One of the biggest changes was moving the festival from Fashion Square Mall to Ocoee Lakeshore Center, a space that allows them to hold indoor and outdoor events, according to Pauline Ho, festival auditor and chair of sponsorships.
She said everything from food to entertainment was featured at the festival, showcasing a wide range of different cultures and countries, just like the painting itself.
“We represent a subset of Asian culture, where we come from, where we come from individually or where our group comes from. But when we work together, we are able to do greater things than what we can do it alone,” said Laurens, who brings voice to Indonesians in Florida.
Taiwan, China, India, Thailand, Japan, the Philippines, Indonesia and Vietnam, among other nations, will all be featured at the event.
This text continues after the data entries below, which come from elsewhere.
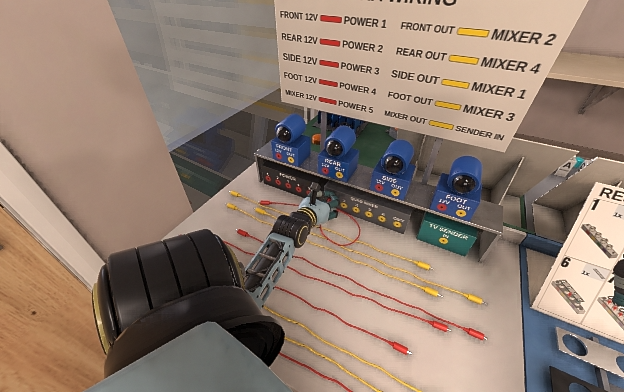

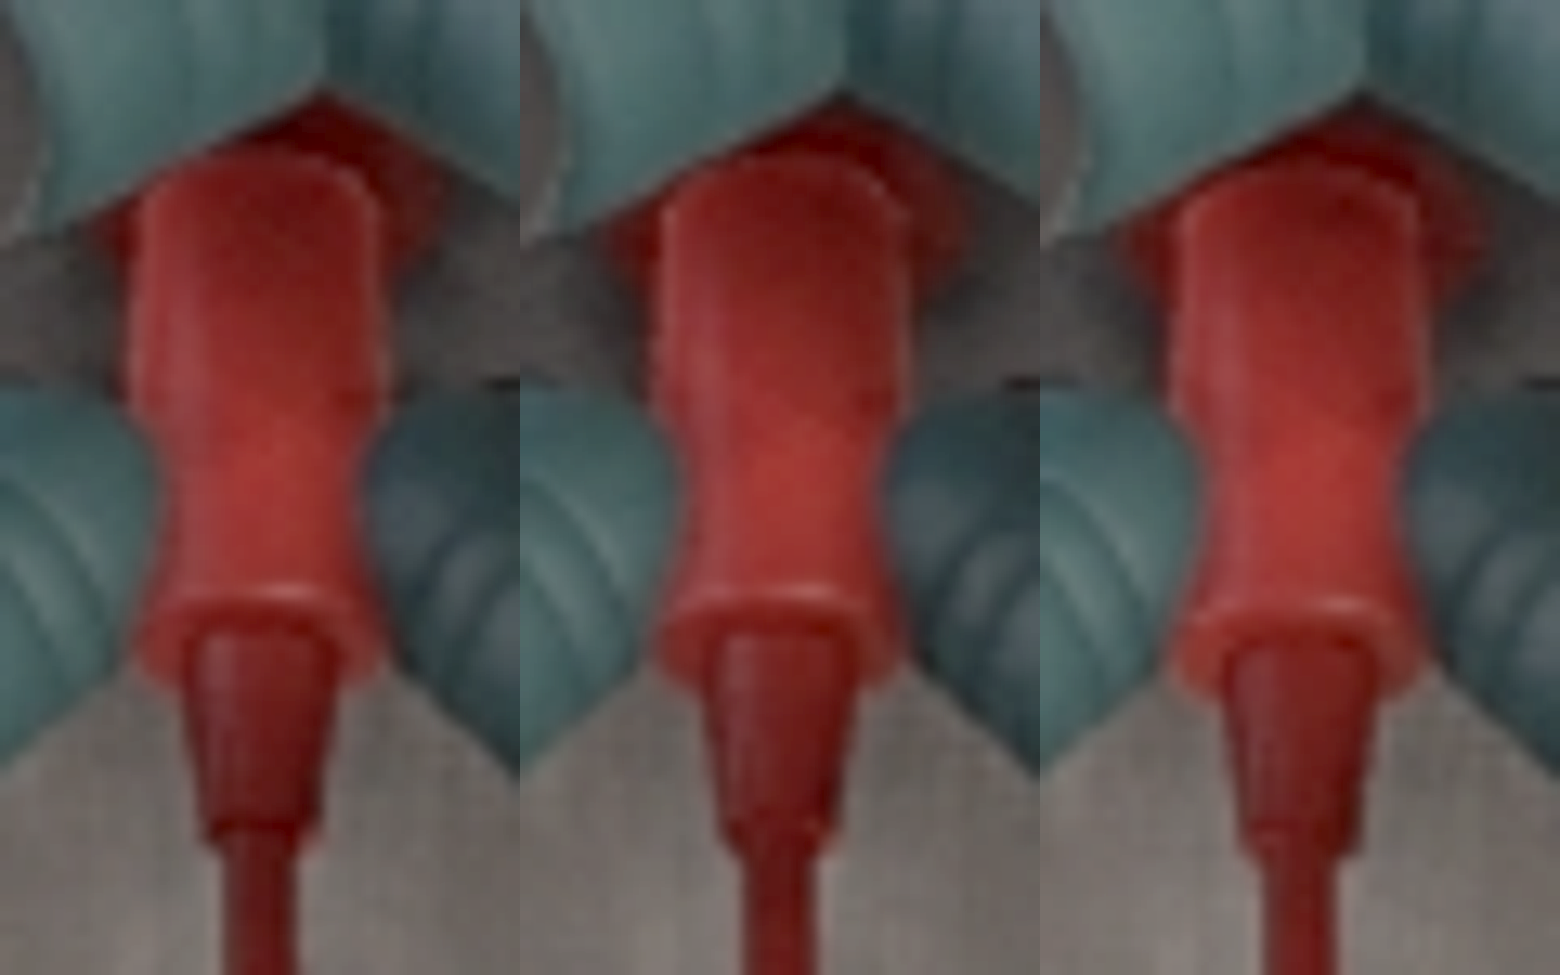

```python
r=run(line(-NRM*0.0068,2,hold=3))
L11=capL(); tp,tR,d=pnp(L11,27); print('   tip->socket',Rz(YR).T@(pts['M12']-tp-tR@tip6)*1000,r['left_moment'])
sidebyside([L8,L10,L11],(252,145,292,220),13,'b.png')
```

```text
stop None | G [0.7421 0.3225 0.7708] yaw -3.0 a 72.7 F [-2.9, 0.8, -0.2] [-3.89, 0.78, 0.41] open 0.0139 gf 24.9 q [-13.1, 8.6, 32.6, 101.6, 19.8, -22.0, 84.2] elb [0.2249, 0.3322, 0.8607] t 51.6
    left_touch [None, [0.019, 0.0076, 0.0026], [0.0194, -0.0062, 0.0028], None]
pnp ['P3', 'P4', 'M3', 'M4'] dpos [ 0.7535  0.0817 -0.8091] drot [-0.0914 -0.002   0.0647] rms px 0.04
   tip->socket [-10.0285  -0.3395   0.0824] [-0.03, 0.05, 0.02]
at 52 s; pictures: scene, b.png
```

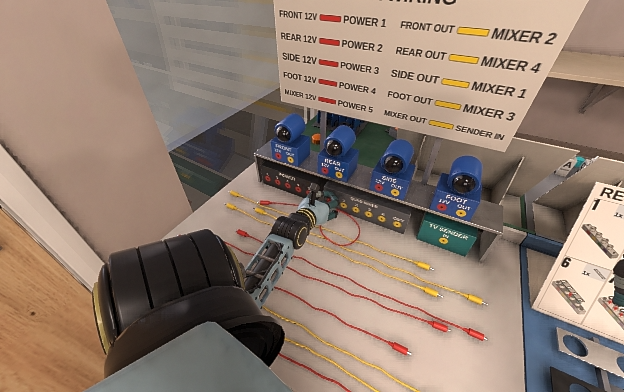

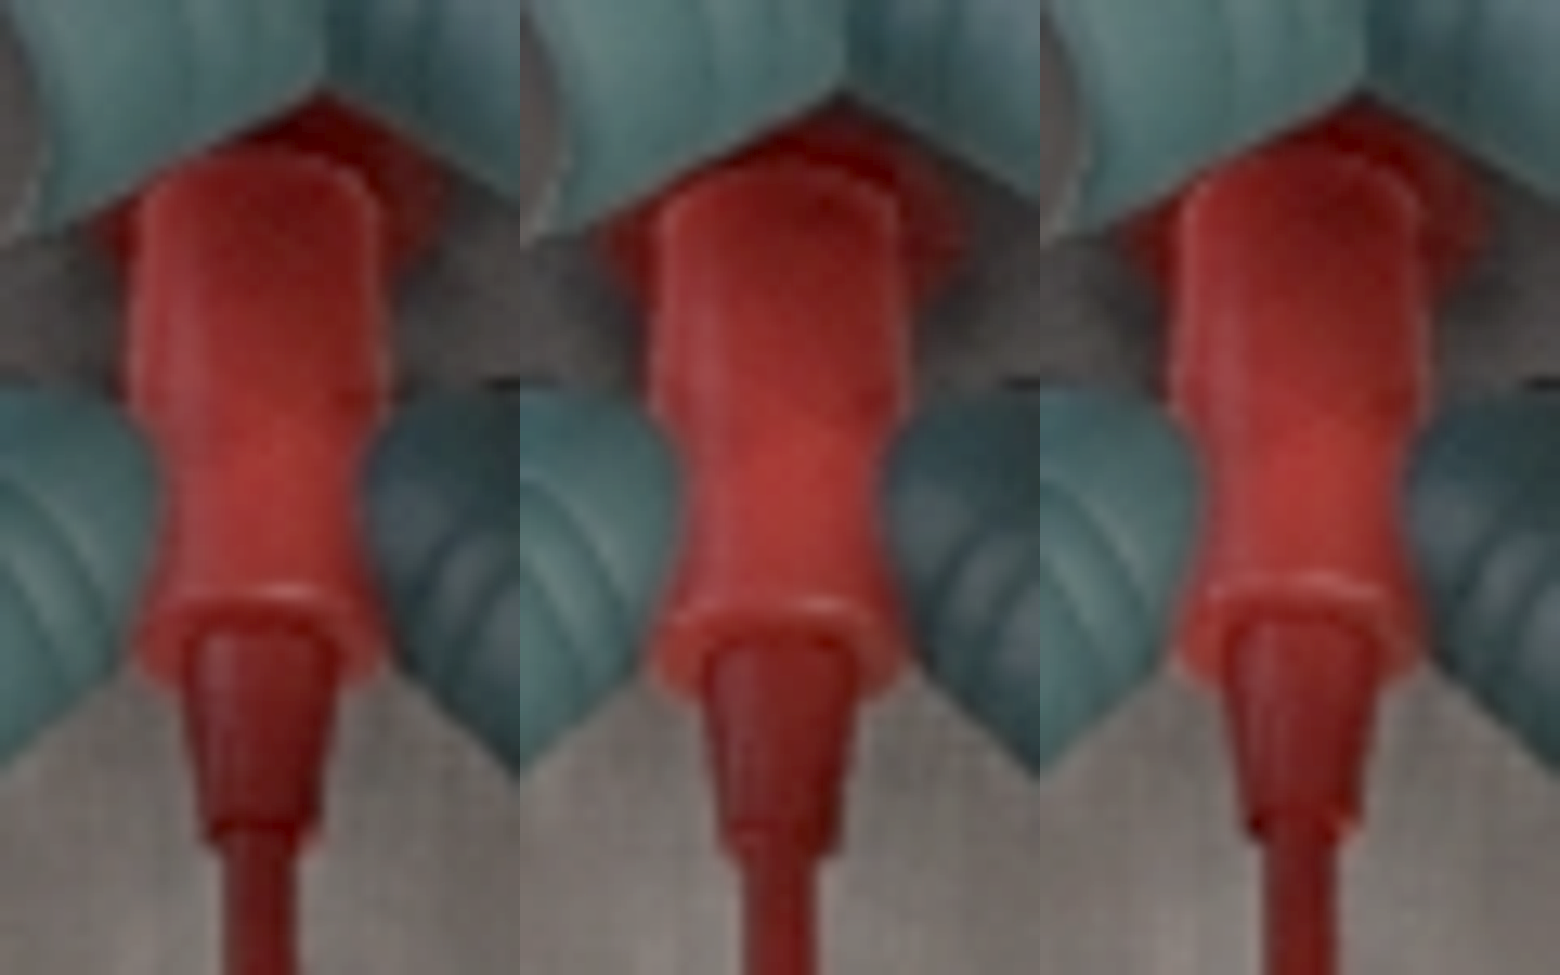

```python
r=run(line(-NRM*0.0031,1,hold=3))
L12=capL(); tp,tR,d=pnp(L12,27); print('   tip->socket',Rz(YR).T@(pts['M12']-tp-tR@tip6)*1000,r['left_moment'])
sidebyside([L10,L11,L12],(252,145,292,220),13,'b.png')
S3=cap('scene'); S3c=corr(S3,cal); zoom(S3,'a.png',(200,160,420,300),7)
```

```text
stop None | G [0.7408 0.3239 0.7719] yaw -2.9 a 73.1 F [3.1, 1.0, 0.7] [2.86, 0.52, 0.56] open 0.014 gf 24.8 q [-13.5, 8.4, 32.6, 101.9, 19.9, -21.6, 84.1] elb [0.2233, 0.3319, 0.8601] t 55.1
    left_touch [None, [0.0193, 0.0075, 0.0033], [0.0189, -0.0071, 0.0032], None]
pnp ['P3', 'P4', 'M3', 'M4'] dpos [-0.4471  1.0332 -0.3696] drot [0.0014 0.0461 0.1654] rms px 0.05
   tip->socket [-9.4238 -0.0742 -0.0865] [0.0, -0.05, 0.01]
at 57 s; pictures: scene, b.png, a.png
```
Guests can enjoy everything from Japanese Taiko drumming performances to Taiwanese kung fu demonstrations.
The board’s message of “Together we achieve more” is also tied to how chairs like Laurens are selected to lead the board.
“That’s why every two years we rotate the president and we will ask each country to take the time to be the president (of the council). So each of us will take the leadership,” Ho said. We will do our best. And if we fall, we fall together. If we succeed, we succeed together.
Ho added that every year when she sees artists and people from different Asian cultures, she gains a new appreciation for them.
“Even for the Asian heritage, I might not be exposed so much if I wasn’t at the festival. It’s also an educational process for myself,” Ho said. “And I’m sure there will be (an) educational process for many (people who) want to go to the festival, (too).”
Additionally, the festival fuels students’ future education, acting as a fundraising event for the Asian American Heritage Council Student Achiever Scholastic Award, scholarships that are given to students who are active in academics and the Asian American community in November.
Council officials also plan to score goals for the AAPI population of Central Florida with the help of Orlando football fans.
On May 28, the council will host an Asian American Heritage Night at Exploria Stadium during the 7:30 p.m. game between Orlando City SC and FC Dallas.
Orlando City will join in the celebration by featuring food trucks in the fan zone, video board recognition, special photo opportunities and more.
Ticket prices range from $23 to $33, depending on the package you choose. Those interested can access both events as part of a ticketing package.